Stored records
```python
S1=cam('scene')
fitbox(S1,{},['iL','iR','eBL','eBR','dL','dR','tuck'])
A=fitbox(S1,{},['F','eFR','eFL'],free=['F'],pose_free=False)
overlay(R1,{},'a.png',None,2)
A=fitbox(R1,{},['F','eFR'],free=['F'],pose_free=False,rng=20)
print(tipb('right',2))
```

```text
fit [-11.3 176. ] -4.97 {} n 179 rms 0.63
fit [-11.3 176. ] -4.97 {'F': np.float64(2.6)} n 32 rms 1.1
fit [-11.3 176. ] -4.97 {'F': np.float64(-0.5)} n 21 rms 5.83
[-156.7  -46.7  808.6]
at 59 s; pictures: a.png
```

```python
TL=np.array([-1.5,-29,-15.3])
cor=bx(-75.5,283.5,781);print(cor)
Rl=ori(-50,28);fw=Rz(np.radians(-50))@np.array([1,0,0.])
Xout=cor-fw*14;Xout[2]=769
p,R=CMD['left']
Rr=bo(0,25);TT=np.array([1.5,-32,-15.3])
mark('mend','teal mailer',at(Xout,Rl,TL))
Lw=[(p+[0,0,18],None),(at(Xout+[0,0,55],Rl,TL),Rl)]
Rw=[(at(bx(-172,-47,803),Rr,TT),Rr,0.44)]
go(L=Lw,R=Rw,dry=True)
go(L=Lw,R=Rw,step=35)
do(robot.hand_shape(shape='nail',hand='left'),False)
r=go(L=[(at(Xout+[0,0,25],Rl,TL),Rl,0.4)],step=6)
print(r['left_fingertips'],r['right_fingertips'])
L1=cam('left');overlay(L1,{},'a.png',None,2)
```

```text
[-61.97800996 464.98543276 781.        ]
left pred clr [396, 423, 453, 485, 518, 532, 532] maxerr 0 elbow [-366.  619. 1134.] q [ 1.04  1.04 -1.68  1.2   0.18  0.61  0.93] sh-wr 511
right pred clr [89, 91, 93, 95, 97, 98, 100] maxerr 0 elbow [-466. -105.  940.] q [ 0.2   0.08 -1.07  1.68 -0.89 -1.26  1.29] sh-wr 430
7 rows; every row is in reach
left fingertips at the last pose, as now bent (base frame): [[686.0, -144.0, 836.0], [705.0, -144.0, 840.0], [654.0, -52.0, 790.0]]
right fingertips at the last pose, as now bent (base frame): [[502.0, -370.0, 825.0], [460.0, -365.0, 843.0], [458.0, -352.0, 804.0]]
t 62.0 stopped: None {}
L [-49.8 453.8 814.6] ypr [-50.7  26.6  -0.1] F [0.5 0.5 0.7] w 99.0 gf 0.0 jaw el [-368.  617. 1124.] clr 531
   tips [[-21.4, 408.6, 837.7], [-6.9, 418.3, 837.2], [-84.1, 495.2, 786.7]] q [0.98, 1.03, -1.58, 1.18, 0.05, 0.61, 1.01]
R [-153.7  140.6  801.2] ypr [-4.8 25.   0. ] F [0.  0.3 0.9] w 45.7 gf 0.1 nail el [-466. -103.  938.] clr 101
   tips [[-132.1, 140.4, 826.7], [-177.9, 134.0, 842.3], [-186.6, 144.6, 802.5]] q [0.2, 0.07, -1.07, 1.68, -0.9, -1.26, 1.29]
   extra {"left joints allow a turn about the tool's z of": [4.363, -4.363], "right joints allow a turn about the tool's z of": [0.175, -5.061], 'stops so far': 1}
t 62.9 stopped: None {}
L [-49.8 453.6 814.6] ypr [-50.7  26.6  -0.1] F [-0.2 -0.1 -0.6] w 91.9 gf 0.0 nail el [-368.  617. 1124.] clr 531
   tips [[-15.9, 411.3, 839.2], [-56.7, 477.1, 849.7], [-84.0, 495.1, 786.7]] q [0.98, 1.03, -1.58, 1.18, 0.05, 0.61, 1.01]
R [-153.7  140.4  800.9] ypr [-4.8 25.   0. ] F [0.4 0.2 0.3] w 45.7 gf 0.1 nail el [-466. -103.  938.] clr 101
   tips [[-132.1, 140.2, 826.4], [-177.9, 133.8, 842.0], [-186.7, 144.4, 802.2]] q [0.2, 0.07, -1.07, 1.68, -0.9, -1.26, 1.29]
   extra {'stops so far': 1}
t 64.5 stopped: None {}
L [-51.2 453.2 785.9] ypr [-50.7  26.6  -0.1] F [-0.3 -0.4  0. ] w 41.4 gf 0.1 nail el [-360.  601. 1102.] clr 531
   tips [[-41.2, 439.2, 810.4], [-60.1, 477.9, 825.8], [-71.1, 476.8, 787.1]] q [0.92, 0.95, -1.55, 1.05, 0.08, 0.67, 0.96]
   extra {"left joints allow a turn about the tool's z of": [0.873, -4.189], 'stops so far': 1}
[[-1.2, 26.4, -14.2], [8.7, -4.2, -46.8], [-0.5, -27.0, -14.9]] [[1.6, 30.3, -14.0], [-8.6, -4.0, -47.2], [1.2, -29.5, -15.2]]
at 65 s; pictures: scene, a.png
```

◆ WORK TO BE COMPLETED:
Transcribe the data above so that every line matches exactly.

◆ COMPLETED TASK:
```python
S1=cam('scene')
fitbox(S1,{},['iL','iR','eBL','eBR','dL','dR','tuck'])
A=fitbox(S1,{},['F','eFR','eFL'],free=['F'],pose_free=False)
overlay(R1,{},'a.png',None,2)
A=fitbox(R1,{},['F','eFR'],free=['F'],pose_free=False,rng=20)
print(tipb('right',2))
```

```text
fit [-11.3 176. ] -4.97 {} n 179 rms 0.63
fit [-11.3 176. ] -4.97 {'F': np.float64(2.6)} n 32 rms 1.1
fit [-11.3 176. ] -4.97 {'F': np.float64(-0.5)} n 21 rms 5.83
[-156.7  -46.7  808.6]
at 59 s; pictures: a.png
```

```python
TL=np.array([-1.5,-29,-15.3])
cor=bx(-75.5,283.5,781);print(cor)
Rl=ori(-50,28);fw=Rz(np.radians(-50))@np.array([1,0,0.])
Xout=cor-fw*14;Xout[2]=769
p,R=CMD['left']
Rr=bo(0,25);TT=np.array([1.5,-32,-15.3])
mark('mend','teal mailer',at(Xout,Rl,TL))
Lw=[(p+[0,0,18],None),(at(Xout+[0,0,55],Rl,TL),Rl)]
Rw=[(at(bx(-172,-47,803),Rr,TT),Rr,0.44)]
go(L=Lw,R=Rw,dry=True)
go(L=Lw,R=Rw,step=35)
do(robot.hand_shape(shape='nail',hand='left'),False)
r=go(L=[(at(Xout+[0,0,25],Rl,TL),Rl,0.4)],step=6)
print(r['left_fingertips'],r['right_fingertips'])
L1=cam('left');overlay(L1,{},'a.png',None,2)
```

```text
[-61.97800996 464.98543276 781.        ]
left pred clr [396, 423, 453, 485, 518, 532, 532] maxerr 0 elbow [-366.  619. 1134.] q [ 1.04  1.04 -1.68  1.2   0.18  0.61  0.93] sh-wr 511
right pred clr [89, 91, 93, 95, 97, 98, 100] maxerr 0 elbow [-466. -105.  940.] q [ 0.2   0.08 -1.07  1.68 -0.89 -1.26  1.29] sh-wr 430
7 rows; every row is in reach
left fingertips at the last pose, as now bent (base frame): [[686.0, -144.0, 836.0], [705.0, -144.0, 840.0], [654.0, -52.0, 790.0]]
right fingertips at the last pose, as now bent (base frame): [[502.0, -370.0, 825.0], [460.0, -365.0, 843.0], [458.0, -352.0, 804.0]]
t 62.0 stopped: None {}
L [-49.8 453.8 814.6] ypr [-50.7  26.6  -0.1] F [0.5 0.5 0.7] w 99.0 gf 0.0 jaw el [-368.  617. 1124.] clr 531
   tips [[-21.4, 408.6, 837.7], [-6.9, 418.3, 837.2], [-84.1, 495.2, 786.7]] q [0.98, 1.03, -1.58, 1.18, 0.05, 0.61, 1.01]
R [-153.7  140.6  801.2] ypr [-4.8 25.   0. ] F [0.  0.3 0.9] w 45.7 gf 0.1 nail el [-466. -103.  938.] clr 101
   tips [[-132.1, 140.4, 826.7], [-177.9, 134.0, 842.3], [-186.6, 144.6, 802.5]] q [0.2, 0.07, -1.07, 1.68, -0.9, -1.26, 1.29]
   extra {"left joints allow a turn about the tool's z of": [4.363, -4.363], "right joints allow a turn about the tool's z of": [0.175, -5.061], 'stops so far': 1}
t 62.9 stopped: None {}
L [-49.8 453.6 814.6] ypr [-50.7  26.6  -0.1] F [-0.2 -0.1 -0.6] w 91.9 gf 0.0 nail el [-368.  617. 1124.] clr 531
   tips [[-15.9, 411.3, 839.2], [-56.7, 477.1, 849.7], [-84.0, 495.1, 786.7]] q [0.98, 1.03, -1.58, 1.18, 0.05, 0.61, 1.01]
R [-153.7  140.4  800.9] ypr [-4.8 25.   0. ] F [0.4 0.2 0.3] w 45.7 gf 0.1 nail el [-466. -103.  938.] clr 101
   tips [[-132.1, 140.2, 826.4], [-177.9, 133.8, 842.0], [-186.7, 144.4, 802.2]] q [0.2, 0.07, -1.07, 1.68, -0.9, -1.26, 1.29]
   extra {'stops so far': 1}
t 64.5 stopped: None {}
L [-51.2 453.2 785.9] ypr [-50.7  26.6  -0.1] F [-0.3 -0.4  0. ] w 41.4 gf 0.1 nail el [-360.  601. 1102.] clr 531
   tips [[-41.2, 439.2, 810.4], [-60.1, 477.9, 825.8], [-71.1, 476.8, 787.1]] q [0.92, 0.95, -1.55, 1.05, 0.08, 0.67, 0.96]
   extra {"left joints allow a turn about the tool's z of": [0.873, -4.189], 'stops so far': 1}
[[-1.2, 26.4, -14.2], [8.7, -4.2, -46.8], [-0.5, -27.0, -14.9]] [[1.6, 30.3, -14.0], [-8.6, -4.0, -47.2], [1.2, -29.5, -15.2]]
at 65 s; pictures: scene, a.png
```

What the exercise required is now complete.